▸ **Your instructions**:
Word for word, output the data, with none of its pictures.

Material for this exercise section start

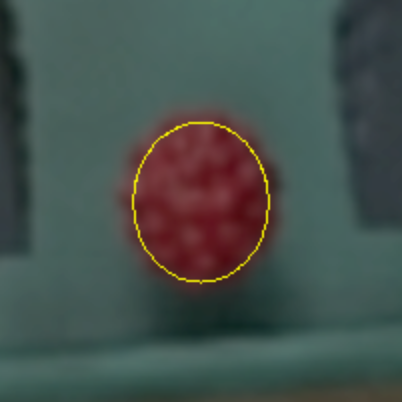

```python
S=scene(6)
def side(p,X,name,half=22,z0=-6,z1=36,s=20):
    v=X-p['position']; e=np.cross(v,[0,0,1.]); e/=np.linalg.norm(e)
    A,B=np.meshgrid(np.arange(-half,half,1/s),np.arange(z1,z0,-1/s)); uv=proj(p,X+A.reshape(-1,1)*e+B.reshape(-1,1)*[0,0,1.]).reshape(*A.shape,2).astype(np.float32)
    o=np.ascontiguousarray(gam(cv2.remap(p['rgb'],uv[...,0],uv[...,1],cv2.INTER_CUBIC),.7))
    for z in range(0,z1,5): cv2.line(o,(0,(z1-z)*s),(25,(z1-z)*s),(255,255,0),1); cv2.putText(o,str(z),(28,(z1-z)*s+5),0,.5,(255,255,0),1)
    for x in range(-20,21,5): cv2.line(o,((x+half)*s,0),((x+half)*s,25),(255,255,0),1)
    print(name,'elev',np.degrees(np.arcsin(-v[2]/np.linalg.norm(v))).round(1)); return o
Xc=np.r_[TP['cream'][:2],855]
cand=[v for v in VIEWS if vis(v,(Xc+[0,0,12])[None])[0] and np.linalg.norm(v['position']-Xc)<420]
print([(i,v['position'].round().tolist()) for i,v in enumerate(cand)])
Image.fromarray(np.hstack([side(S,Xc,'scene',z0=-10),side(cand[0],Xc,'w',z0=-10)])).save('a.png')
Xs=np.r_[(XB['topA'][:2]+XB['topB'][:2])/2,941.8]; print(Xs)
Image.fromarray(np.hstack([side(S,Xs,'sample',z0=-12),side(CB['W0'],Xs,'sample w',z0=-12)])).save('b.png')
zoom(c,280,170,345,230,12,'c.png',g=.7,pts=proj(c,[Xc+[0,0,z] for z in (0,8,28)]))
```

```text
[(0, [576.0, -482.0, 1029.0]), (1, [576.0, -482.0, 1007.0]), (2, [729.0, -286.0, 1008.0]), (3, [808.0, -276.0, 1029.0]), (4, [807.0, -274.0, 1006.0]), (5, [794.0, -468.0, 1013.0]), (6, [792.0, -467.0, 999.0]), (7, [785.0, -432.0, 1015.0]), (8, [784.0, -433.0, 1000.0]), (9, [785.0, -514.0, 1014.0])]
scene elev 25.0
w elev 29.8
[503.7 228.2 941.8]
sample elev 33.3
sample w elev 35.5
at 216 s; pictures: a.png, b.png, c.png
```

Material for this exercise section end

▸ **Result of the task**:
```python
S=scene(6)
def side(p,X,name,half=22,z0=-6,z1=36,s=20):
    v=X-p['position']; e=np.cross(v,[0,0,1.]); e/=np.linalg.norm(e)
    A,B=np.meshgrid(np.arange(-half,half,1/s),np.arange(z1,z0,-1/s)); uv=proj(p,X+A.reshape(-1,1)*e+B.reshape(-1,1)*[0,0,1.]).reshape(*A.shape,2).astype(np.float32)
    o=np.ascontiguousarray(gam(cv2.remap(p['rgb'],uv[...,0],uv[...,1],cv2.INTER_CUBIC),.7))
    for z in range(0,z1,5): cv2.line(o,(0,(z1-z)*s),(25,(z1-z)*s),(255,255,0),1); cv2.putText(o,str(z),(28,(z1-z)*s+5),0,.5,(255,255,0),1)
    for x in range(-20,21,5): cv2.line(o,((x+half)*s,0),((x+half)*s,25),(255,255,0),1)
    print(name,'elev',np.degrees(np.arcsin(-v[2]/np.linalg.norm(v))).round(1)); return o
Xc=np.r_[TP['cream'][:2],855]
cand=[v for v in VIEWS if vis(v,(Xc+[0,0,12])[None])[0] and np.linalg.norm(v['position']-Xc)<420]
print([(i,v['position'].round().tolist()) for i,v in enumerate(cand)])
Image.fromarray(np.hstack([side(S,Xc,'scene',z0=-10),side(cand[0],Xc,'w',z0=-10)])).save('a.png')
Xs=np.r_[(XB['topA'][:2]+XB['topB'][:2])/2,941.8]; print(Xs)
Image.fromarray(np.hstack([side(S,Xs,'sample',z0=-12),side(CB['W0'],Xs,'sample w',z0=-12)])).save('b.png')
zoom(c,280,170,345,230,12,'c.png',g=.7,pts=proj(c,[Xc+[0,0,z] for z in (0,8,28)]))
```

```text
[(0, [576.0, -482.0, 1029.0]), (1, [576.0, -482.0, 1007.0]), (2, [729.0, -286.0, 1008.0]), (3, [808.0, -276.0, 1029.0]), (4, [807.0, -274.0, 1006.0]), (5, [794.0, -468.0, 1013.0]), (6, [792.0, -467.0, 999.0]), (7, [785.0, -432.0, 1015.0]), (8, [784.0, -433.0, 1000.0]), (9, [785.0, -514.0, 1014.0])]
scene elev 25.0
w elev 29.8
[503.7 228.2 941.8]
sample elev 33.3
sample w elev 35.5
at 216 s; pictures: a.png, b.png, c.png
```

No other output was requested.